Coinbase est-il trop gros pour échouer ? Il faut que ce soit maintenant, les ETF en dépendent quotidiennement

Wall Street a passé deux ans à vendre aux investisseurs une vision claire du Bitcoin : un fonds négocié en bourse réglementé, compensé et réglé par le même mécanisme institutionnel qui gère les actions et les obligations, débarrassé du bagage du Far West qui hantait les premiers chapitres de la crypto.

Le discours a fonctionné de façon spectaculaire, attirant des dizaines de milliards de dollars dans une enveloppe de classe d'actifs qui semblait familière aux conseillers et aux services de conformité.

Mais ce dont l’industrie ne semble jamais parler, c’est de la mesure dans laquelle tout cet appareil passe par une seule entreprise.

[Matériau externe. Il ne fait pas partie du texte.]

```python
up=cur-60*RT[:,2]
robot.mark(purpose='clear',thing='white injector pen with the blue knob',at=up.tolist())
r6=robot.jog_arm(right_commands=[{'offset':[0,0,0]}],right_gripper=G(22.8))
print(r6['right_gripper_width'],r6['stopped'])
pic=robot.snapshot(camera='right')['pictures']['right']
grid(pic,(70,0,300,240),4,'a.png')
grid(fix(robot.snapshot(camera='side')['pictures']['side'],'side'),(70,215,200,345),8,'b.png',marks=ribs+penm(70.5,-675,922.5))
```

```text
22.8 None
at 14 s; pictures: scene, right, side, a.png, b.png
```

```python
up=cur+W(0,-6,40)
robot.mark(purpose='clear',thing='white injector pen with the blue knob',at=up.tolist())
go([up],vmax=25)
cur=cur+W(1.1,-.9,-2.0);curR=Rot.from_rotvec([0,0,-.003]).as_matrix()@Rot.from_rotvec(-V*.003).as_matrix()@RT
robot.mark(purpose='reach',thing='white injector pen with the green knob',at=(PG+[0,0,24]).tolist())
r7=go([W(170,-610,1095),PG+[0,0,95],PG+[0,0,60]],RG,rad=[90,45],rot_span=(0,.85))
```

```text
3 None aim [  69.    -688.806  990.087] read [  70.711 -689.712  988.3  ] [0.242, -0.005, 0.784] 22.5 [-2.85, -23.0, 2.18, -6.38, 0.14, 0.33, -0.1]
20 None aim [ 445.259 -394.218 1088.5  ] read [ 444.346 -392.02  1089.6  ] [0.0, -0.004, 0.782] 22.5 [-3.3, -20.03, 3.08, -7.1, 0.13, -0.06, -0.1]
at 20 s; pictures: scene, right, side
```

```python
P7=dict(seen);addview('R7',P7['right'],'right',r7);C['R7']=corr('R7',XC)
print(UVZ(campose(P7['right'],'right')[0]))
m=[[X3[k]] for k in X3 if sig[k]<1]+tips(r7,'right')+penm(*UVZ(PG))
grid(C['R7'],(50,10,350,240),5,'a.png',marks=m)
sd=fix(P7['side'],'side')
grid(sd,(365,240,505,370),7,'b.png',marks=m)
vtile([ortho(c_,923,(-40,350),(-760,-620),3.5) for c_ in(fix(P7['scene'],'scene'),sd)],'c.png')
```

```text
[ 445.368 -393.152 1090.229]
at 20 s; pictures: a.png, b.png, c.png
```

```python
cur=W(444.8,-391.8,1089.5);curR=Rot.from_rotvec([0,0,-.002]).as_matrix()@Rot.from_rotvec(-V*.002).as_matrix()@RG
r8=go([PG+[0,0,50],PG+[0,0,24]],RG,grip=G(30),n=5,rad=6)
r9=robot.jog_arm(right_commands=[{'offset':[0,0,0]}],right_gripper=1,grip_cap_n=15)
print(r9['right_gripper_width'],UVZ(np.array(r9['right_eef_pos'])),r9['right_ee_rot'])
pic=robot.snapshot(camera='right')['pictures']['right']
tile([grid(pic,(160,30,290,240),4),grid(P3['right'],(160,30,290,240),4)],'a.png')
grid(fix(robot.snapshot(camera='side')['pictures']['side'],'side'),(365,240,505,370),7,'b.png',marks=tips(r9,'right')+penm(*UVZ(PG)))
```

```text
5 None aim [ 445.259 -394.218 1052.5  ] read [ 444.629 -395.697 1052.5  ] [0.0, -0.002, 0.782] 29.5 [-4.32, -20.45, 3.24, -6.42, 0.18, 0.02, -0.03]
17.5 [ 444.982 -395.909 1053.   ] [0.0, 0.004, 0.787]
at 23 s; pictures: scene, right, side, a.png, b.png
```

Morgan Stanley a lancé le Morgan Stanley Bitcoin Trust (NYSE Arca : MSBT) le 8 avril, devenant ainsi le premier gestionnaire d'actifs affilié à une banque américaine à proposer un ETP de crypto-monnaie. Le fonds a fait ses débuts avec un volume de transactions d'environ 34 millions de dollars le premier jour, des frais de 14 points de base qui réduisent de 11 points de base le dominant iShares Bitcoin Trust de BlackRock, et Coinbase et BNY en tant que fournisseurs de garde.

L’aspect concurrentiel ici est évident, mais c’est l’aspect structurel qui est beaucoup plus révélateur : une autre institution de premier ordre se connectant au même réseau de conservation qui sous-tend déjà l’écrasante majorité du marché américain des ETF Bitcoin.

Au 8 avril, le complexe ETF Bitcoin américain suivi par Bitbo détenait 91,71 milliards de dollars d'actifs totaux sous gestion (AUM). Les fonds dont les documents de lancement désignent Coinbase comme dépositaire ou dépositaire principal représentent environ 77,10 milliards de dollars de ce total, soit 84,1 % de l'ensemble du marché.

Ce chiffre maximal couvre les noms les plus importants et les plus liquides de l'espace : l'IBIT de BlackRock à 55,70 milliards de dollars, les ETF de Grayscale à 14,67 milliards de dollars, le BITB de Bitwise à 2,67 milliards de dollars, l'ARKB d'ARK à 2,59 milliards de dollars et plusieurs fonds plus petits, dont BRRR, EZBC, BTCO et BTCW.

Une méthodologie plus stricte qui exclut les fonds avec des accords multi-dépositaires ou des répartitions d'allocation non divulguées rapporte toujours environ 74,06 milliards de dollars, soit 80,8 pour cent. Quoi qu’il en soit, la concentration est extraordinaire.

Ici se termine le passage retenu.